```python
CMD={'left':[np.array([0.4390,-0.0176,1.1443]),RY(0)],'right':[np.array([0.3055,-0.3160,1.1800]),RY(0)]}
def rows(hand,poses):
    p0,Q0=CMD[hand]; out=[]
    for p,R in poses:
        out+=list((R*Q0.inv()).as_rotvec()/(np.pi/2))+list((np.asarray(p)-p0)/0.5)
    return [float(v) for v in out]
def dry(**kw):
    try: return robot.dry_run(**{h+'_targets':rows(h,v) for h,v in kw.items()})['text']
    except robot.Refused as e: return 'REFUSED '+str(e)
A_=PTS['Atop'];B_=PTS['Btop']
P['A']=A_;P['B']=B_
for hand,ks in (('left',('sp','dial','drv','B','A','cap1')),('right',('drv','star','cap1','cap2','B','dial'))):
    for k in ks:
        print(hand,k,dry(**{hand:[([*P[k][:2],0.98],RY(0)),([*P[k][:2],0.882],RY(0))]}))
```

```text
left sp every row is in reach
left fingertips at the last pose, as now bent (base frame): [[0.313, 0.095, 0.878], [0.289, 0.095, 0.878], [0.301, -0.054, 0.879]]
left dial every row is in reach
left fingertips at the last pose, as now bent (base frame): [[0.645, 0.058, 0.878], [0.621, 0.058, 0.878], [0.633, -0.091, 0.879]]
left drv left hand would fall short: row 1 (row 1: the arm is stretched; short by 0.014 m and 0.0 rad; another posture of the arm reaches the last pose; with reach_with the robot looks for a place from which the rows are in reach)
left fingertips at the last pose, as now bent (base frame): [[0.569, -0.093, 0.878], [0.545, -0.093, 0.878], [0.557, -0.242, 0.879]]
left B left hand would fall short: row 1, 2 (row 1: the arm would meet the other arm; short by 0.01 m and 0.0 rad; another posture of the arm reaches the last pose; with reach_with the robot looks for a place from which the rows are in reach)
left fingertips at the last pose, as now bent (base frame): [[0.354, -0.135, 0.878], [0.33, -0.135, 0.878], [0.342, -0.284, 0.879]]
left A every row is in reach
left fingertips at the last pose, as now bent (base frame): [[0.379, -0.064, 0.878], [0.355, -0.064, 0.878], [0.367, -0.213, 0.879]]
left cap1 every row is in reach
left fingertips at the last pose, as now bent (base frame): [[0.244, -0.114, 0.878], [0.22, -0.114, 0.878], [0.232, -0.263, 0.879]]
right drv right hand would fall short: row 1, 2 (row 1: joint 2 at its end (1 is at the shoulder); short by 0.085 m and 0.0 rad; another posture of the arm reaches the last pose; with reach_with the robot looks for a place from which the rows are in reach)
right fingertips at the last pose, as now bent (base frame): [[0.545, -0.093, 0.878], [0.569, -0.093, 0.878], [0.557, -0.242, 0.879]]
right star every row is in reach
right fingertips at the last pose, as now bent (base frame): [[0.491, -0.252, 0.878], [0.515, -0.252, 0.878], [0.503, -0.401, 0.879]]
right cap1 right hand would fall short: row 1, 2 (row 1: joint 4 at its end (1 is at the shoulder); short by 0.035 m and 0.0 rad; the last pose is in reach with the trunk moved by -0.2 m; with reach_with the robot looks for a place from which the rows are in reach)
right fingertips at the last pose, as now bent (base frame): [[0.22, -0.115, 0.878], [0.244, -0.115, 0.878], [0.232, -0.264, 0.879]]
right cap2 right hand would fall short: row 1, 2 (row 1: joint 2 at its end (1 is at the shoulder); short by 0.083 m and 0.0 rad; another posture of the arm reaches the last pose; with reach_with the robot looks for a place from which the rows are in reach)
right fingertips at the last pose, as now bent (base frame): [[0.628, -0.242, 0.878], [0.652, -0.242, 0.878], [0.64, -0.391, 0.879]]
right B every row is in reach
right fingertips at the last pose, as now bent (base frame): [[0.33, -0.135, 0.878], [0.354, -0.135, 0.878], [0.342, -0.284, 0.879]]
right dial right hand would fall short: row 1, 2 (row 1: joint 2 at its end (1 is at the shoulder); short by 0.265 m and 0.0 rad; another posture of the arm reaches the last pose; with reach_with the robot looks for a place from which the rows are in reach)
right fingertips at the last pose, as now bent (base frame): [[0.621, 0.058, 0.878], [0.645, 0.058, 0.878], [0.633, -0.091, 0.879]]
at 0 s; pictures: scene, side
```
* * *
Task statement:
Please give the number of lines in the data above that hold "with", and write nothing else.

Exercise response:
6